Clarence Dutton started the tradition of naming geographical features in the Grand Canyon after mythological deities and heroic figures. Guinevere Castle was named by cartographer Richard Tranter Evans (1881–1966), after Guinevere, queen and wife of King Arthur, in keeping with an Arthurian naming theme for other geographical features in the vicinity, e.g. King Arthur Castle, Elaine Castle, Excalibur, Gawain Abyss, Bedivere Point, Lancelot Point, Holy Grail Temple, and Galahad Point. This feature's name was officially adopted in 1908 by the U.S. Board on Geographic Names. Harvey Butchart climbed both King Arthur Castle and Guinevere Castle on August 25, 1965, placing the first cairn on Guinevere, but was not the first person there as he found evidence that Native Americans had been there, namely a shelter and a granary. King Arthur and Guinevere became the 34th and 35th of the 83 summits Butchart would climb in the Grand Canyon.

==Geology==

The summit is composed of Permian Kaibab Limestone and cream-colored Permian Coconino Sandstone.
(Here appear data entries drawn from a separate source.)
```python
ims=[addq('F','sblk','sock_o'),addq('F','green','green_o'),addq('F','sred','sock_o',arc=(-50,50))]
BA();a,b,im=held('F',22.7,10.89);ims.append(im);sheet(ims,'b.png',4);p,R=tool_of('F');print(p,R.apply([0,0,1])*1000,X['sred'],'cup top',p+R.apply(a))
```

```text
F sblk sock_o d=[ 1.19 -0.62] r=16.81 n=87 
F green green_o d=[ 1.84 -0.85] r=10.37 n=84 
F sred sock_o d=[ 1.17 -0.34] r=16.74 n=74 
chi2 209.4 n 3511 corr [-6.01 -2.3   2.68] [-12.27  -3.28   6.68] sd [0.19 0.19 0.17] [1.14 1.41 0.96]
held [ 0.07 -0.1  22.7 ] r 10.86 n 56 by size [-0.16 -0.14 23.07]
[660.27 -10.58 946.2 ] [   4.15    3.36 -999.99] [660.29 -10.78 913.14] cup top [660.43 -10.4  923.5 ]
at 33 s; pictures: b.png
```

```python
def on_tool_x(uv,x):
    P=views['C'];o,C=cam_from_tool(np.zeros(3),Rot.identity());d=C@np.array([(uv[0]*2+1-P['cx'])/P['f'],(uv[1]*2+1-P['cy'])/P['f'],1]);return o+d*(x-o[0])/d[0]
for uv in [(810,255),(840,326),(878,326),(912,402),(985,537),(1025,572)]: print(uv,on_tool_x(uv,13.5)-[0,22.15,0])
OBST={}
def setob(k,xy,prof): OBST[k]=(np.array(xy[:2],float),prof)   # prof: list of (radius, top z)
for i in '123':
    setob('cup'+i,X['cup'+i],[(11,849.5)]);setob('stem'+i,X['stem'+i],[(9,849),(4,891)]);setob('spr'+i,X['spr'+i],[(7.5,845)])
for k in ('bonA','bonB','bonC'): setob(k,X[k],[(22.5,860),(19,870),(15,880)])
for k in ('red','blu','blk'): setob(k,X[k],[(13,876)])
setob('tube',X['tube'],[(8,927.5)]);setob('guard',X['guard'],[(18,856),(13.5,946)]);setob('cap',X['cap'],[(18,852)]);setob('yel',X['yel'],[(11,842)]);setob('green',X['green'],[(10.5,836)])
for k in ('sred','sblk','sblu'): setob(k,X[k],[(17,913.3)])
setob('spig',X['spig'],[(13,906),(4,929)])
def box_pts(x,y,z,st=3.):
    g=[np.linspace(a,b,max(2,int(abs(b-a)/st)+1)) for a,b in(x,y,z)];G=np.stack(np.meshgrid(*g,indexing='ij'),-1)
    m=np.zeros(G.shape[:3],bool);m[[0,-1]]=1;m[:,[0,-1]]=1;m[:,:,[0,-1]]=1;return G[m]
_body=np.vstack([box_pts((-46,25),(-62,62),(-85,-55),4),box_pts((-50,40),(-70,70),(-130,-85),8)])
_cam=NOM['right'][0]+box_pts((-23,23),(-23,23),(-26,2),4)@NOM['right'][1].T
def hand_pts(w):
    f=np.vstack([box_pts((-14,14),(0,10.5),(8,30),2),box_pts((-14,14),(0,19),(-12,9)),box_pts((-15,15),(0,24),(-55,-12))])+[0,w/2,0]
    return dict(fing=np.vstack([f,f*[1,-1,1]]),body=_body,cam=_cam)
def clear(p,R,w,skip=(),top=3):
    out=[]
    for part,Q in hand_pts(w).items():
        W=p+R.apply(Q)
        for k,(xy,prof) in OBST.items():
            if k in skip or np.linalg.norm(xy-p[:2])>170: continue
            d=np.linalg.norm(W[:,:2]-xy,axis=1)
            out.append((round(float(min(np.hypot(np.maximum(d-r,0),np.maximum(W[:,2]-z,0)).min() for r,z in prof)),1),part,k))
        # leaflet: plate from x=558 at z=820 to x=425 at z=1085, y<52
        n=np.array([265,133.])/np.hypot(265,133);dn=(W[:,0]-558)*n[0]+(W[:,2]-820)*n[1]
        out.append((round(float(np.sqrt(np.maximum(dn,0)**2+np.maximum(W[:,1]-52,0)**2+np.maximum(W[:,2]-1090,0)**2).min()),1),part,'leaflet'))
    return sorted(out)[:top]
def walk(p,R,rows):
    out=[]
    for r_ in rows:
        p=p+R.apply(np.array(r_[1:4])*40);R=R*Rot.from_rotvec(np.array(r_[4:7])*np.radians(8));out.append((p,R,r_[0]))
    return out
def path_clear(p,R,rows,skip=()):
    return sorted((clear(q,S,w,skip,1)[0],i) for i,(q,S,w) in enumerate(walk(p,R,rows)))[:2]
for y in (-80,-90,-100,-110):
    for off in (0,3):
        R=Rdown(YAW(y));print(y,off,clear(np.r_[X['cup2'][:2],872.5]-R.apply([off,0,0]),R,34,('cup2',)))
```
This sandstone, which is the third-youngest stratum in the Grand Canyon, was deposited 265 million years ago as sand dunes. Below the Coconino Sandstone is reddish slope-forming, Permian Hermit Formation, which in turn overlays the Pennsylvanian-Permian Supai Group. Further down are strata of the cliff-forming Mississippian Redwall Limestone, and slope-forming Cambrian Tonto Group. Precipitation runoff from Guinevere Castle drains west to the Colorado River via Shinumo Creek.